La venganza de una pequeña desconocida
La venganza de una pequeña desconocida
Ruth Pérez Aguirre
--¡Estoy harta de esta comida! ¿Pensarán
que soy de plástico y que puedo alimentarme de porquerías?
--Ni modo, amiga, es nuestro destino;
debemos aceptar que la gente de ahora no sabe comer y considera estas piltrafas
como alimento.
--Luego, que no se quejen de los dolores y
las molestias, incluso cuando tapan sus conductos y los revientan. Pero, claro,
como tú eres tan grandote estas cosas te tienen sin cuidado.
--No creas, yo también padezco cuando
trago pedazos muy grandes que me echan sin ninguna consideración. Diré como tú:
¿Me creen un depósito de basura donde pueden tirar todo lo que se les dé la
gana?
--Pues yo, ya no aguanto más, he pensado
hacer algo que les dé una buena lección. Acércate y te lo diré, no quiero que
nadie se entere.
--¡No! ¡No puedes hacer eso, amiga!,
causarías una verdadera desgracia de consecuencias impensables.
--¡Pues no me importa!, tengo ya hecho mi
plan y de ahí nadie me sacará.
--Para mí, mejor sigue trabajando con lo
que tienes y deja de hacer rabietas. Estamos aquí para algo específico y
debemos cumplir con ese cometido, sin chistar.
--De veras, me parece increíble que siendo
así de grandulón resultes tan cobarde.
--Mhhh, te daré un consejo: deja de
quejarte y haz tu trabajo, no sea que te oigan y quieran sacarte de aquí por…

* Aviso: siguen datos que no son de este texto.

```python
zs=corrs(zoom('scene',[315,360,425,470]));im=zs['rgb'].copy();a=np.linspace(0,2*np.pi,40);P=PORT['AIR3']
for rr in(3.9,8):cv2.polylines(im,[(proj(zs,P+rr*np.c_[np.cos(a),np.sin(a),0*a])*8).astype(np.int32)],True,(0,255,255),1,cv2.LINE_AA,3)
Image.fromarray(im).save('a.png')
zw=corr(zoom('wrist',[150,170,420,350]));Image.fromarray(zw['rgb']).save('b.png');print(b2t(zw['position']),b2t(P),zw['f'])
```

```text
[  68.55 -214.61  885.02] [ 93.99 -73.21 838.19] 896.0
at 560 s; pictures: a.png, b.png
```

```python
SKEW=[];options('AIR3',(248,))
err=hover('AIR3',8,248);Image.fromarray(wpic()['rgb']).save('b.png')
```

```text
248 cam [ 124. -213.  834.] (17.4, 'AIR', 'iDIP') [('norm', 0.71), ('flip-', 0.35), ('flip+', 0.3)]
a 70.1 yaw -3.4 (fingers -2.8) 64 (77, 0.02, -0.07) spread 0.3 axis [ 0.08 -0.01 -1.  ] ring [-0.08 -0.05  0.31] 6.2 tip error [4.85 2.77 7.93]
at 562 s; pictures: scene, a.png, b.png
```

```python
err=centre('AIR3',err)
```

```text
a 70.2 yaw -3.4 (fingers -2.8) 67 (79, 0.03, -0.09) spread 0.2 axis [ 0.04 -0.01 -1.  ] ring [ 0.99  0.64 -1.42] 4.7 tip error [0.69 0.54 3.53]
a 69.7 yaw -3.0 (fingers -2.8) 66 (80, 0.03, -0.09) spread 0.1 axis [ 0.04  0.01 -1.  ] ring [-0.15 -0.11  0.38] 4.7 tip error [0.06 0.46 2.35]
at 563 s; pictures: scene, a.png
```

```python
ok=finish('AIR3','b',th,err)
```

--Ay, cuánto miedo me das. Para que lo
sepas, no me interesa tu argumento, si quieren sacarme de mi trabajo sería la
cosa más fascinante que pudiera pasarme.
Ese viernes, como siempre, Mariela tuvo
una fiesta hasta altas horas de la noche. Comió todo cuanto encontró a su
alcance, hasta hartarse, porque ese día, por salir tarde de la oficina, no pudo
tomar sus alimentos, por eso aprovechó a desquitarse sin pena alguna. El sábado
aún se sentía satisfecha pero no le importó; debía ir a una comida familiar,
cumpleaños de una prima, y por la noche estaba pendiente su consabida ronda de
tacos con los amigos.
Al llegar a su casa, tomó un baño, una
pastilla para dolores fuertes, y se fue a dormir con un severo dolor de
estómago, lo usual los fines de semana. A las tres de la mañana no aguantó más
y, a gritos, llamó a su mamá. Salieron corriendo al hospital. El diagnóstico
las dejó paralizadas: debían extirparle, de urgencia, la vesícula.